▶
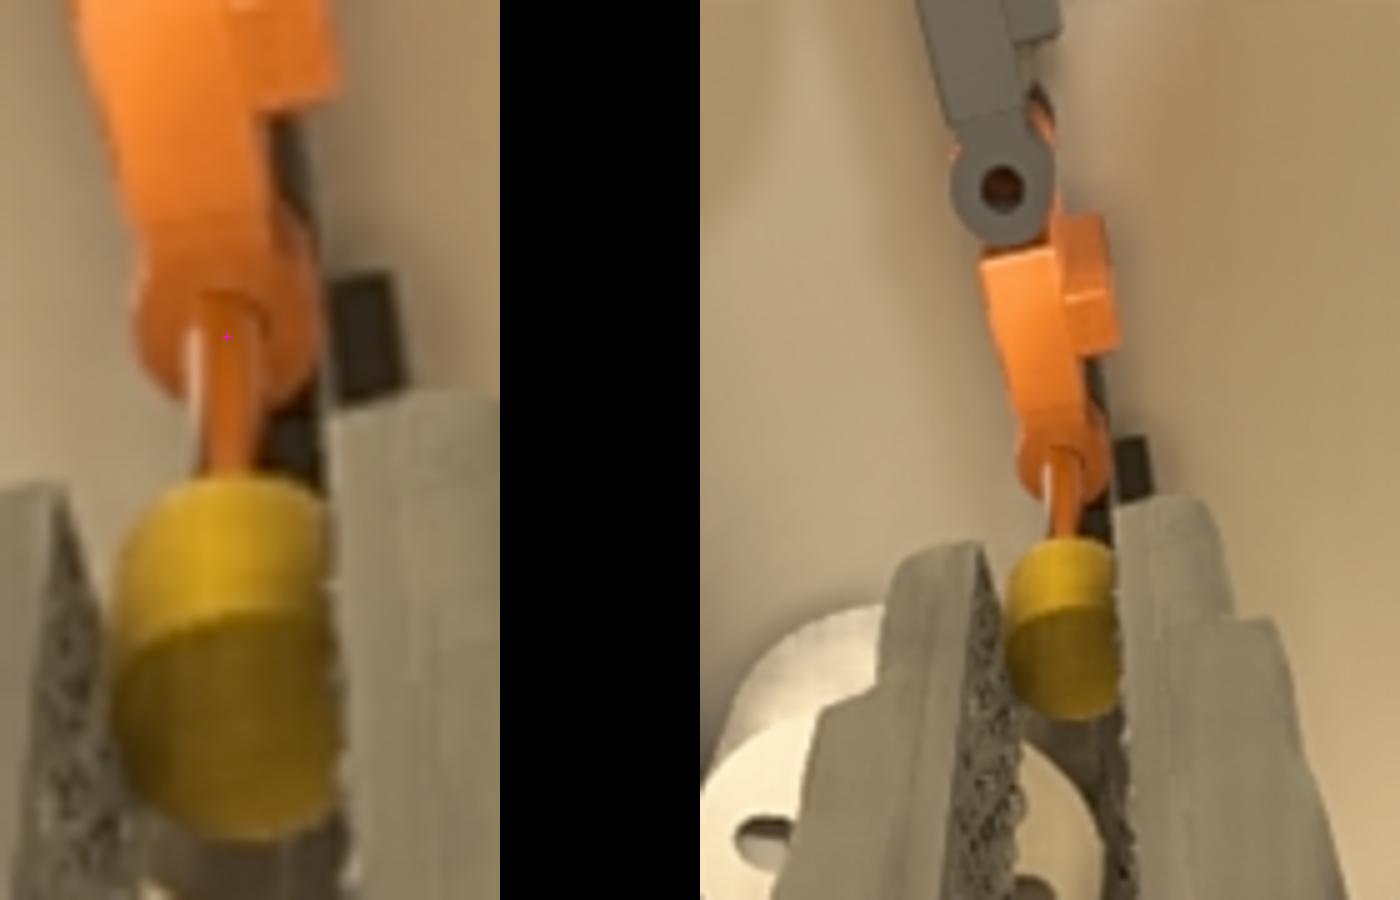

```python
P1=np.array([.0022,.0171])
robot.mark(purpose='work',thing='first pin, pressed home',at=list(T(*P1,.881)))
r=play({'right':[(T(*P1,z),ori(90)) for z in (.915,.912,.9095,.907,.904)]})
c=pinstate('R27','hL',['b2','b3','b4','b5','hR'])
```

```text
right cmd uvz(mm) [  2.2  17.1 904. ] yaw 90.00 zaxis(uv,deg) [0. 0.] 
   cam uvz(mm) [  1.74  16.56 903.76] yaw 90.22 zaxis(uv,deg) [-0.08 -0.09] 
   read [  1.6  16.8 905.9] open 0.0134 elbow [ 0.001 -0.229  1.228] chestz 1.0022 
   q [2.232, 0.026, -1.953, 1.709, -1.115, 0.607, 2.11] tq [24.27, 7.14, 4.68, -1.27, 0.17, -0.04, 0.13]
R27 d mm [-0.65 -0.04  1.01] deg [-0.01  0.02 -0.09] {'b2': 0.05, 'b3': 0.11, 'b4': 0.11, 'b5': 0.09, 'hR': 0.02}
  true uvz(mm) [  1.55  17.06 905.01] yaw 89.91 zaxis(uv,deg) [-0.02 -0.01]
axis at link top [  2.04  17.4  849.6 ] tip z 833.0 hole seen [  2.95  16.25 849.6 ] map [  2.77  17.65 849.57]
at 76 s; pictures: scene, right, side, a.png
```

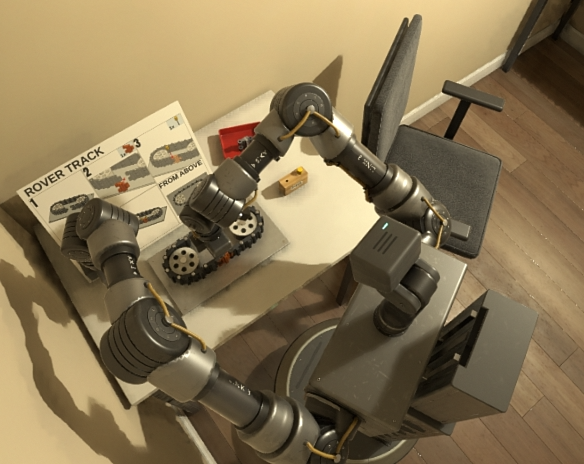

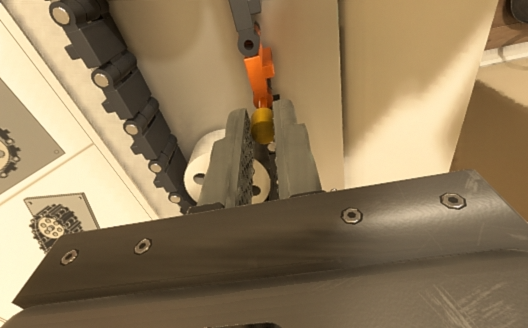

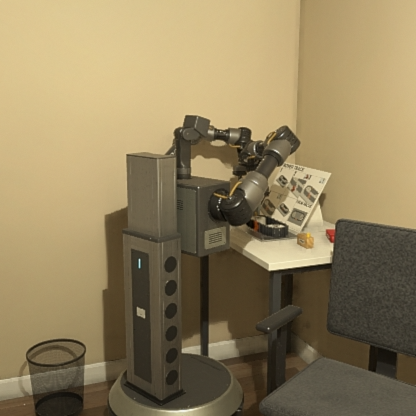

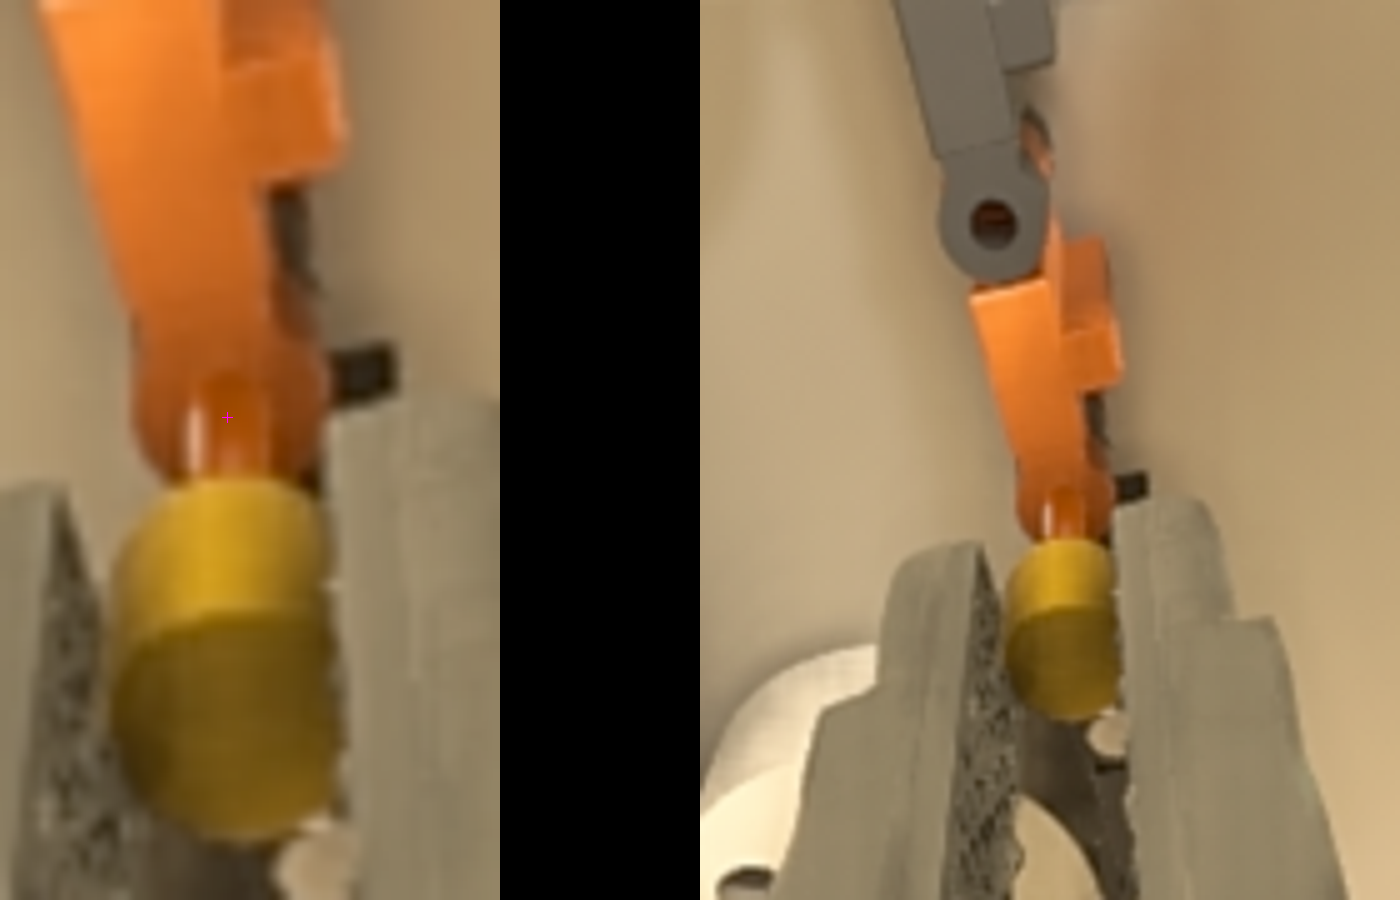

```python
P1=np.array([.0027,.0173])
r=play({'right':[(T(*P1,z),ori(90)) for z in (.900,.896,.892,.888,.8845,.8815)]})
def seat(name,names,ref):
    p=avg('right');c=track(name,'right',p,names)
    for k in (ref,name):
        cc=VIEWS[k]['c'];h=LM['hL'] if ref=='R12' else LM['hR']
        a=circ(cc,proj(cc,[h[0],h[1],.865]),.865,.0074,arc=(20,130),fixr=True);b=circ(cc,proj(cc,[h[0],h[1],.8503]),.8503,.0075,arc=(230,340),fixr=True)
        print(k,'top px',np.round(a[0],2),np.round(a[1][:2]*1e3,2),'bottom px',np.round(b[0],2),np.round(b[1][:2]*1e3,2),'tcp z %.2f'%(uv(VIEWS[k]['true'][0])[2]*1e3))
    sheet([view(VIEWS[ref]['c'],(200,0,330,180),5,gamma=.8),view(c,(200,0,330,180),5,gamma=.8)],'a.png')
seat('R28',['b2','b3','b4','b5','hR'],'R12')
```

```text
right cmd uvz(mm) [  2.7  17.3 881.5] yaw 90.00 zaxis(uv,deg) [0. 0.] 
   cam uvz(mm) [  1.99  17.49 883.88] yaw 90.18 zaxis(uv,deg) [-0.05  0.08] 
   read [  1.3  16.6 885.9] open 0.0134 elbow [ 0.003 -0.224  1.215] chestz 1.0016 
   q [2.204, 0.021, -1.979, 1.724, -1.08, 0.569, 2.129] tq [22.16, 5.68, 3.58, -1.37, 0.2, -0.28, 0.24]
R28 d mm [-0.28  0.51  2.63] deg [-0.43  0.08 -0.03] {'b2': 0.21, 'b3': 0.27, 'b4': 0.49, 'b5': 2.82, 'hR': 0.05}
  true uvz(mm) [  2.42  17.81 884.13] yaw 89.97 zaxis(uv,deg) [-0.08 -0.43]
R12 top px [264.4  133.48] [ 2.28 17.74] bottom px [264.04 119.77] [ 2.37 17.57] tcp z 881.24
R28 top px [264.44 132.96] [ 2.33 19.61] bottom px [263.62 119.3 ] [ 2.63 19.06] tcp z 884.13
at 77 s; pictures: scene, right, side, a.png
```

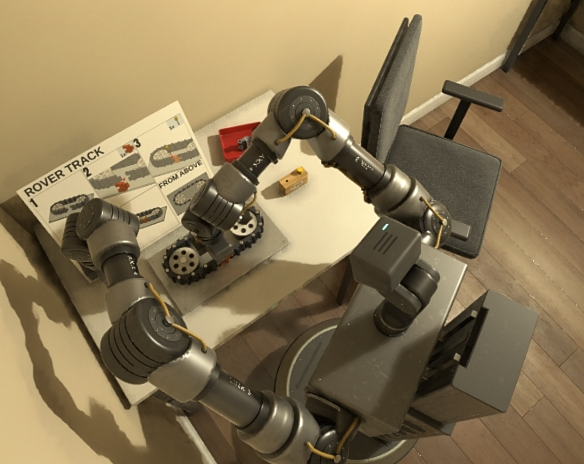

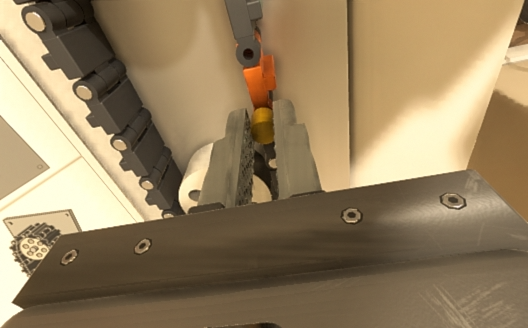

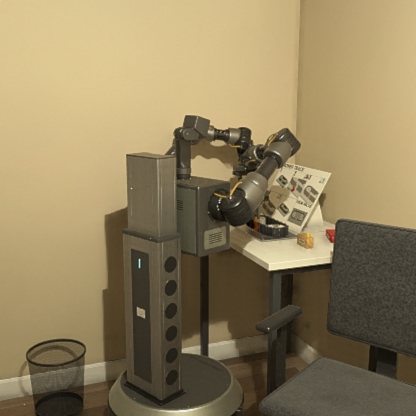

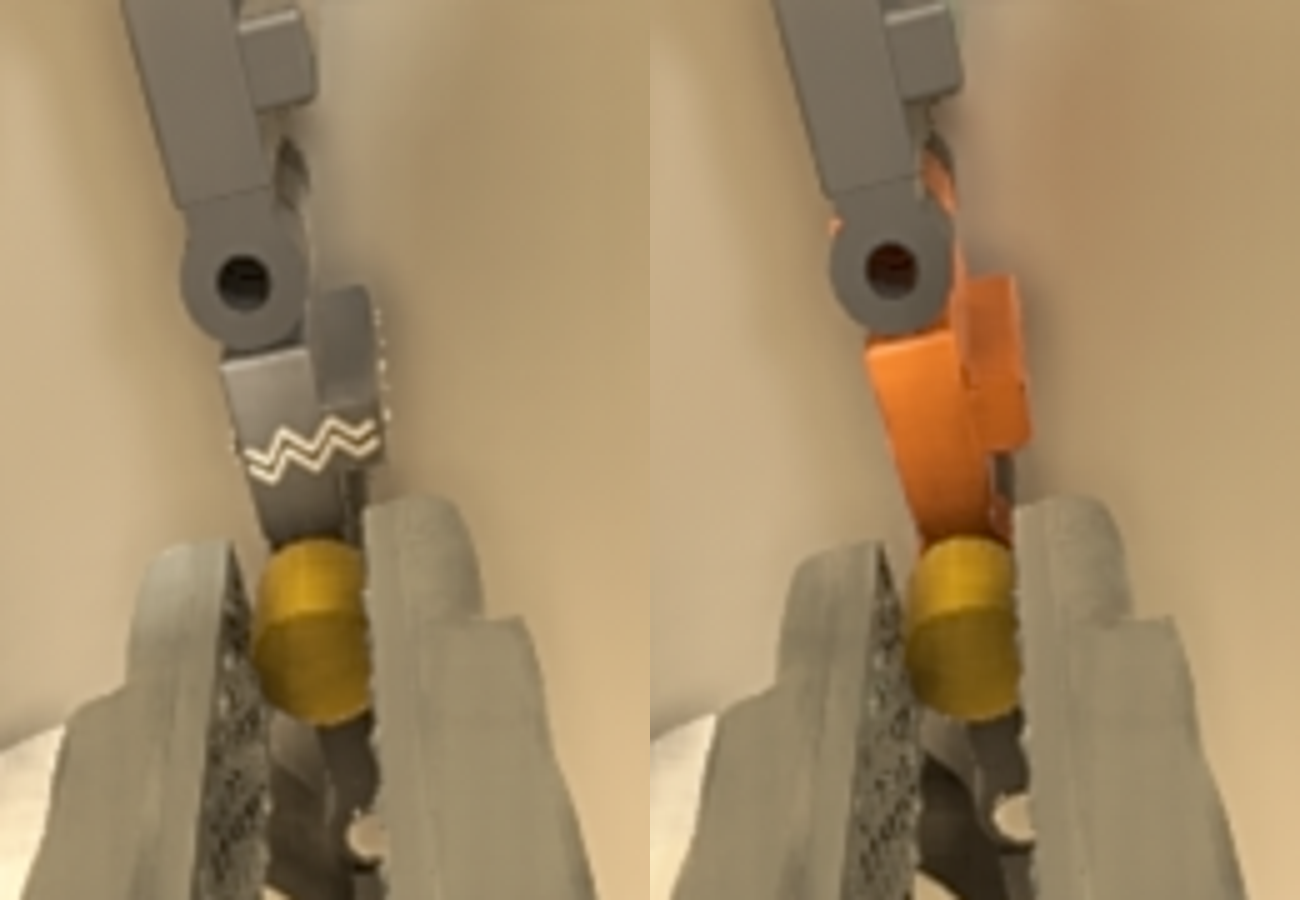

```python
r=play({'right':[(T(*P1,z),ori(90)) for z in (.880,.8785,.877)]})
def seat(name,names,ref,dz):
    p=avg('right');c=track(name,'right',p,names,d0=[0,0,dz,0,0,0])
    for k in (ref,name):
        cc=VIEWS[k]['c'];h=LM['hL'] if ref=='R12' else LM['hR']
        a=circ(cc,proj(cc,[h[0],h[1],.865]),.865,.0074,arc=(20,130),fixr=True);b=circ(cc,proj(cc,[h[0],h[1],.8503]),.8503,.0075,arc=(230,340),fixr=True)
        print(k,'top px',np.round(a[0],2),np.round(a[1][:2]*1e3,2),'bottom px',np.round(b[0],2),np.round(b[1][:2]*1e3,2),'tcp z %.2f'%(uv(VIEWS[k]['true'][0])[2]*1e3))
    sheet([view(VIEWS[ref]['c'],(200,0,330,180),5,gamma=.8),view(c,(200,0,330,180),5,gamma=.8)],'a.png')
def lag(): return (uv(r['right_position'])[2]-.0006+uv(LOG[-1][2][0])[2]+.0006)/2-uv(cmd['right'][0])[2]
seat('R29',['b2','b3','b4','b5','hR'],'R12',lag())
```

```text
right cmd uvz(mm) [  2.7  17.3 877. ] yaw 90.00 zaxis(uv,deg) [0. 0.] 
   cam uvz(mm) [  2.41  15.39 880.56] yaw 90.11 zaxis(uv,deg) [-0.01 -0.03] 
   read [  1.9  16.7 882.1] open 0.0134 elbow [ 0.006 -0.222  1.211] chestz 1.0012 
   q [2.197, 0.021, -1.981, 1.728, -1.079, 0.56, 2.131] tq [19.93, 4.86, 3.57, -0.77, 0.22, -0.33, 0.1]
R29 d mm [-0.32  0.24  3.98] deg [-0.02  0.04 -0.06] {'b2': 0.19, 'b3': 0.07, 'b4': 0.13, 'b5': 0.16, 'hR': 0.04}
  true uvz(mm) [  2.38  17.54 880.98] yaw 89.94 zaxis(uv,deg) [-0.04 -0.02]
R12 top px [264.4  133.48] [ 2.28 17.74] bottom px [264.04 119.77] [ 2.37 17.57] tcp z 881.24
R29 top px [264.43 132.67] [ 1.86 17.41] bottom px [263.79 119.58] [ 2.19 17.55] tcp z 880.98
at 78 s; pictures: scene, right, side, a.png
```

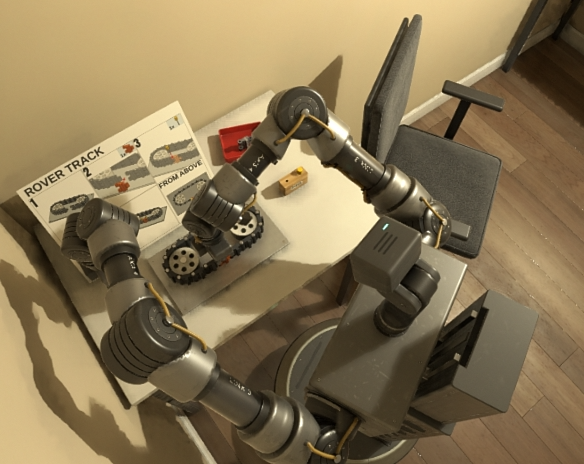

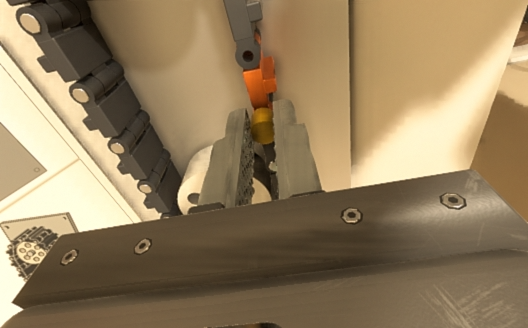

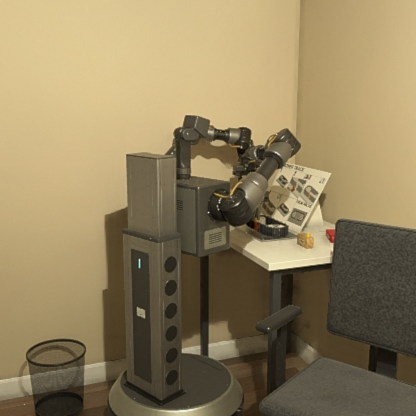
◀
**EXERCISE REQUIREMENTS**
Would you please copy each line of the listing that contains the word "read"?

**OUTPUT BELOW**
   read [  1.6  16.8 905.9] open 0.0134 elbow [ 0.001 -0.229  1.228] chestz 1.0022 
   read [  1.3  16.6 885.9] open 0.0134 elbow [ 0.003 -0.224  1.215] chestz 1.0016 
   read [  1.9  16.7 882.1] open 0.0134 elbow [ 0.006 -0.222  1.211] chestz 1.0012 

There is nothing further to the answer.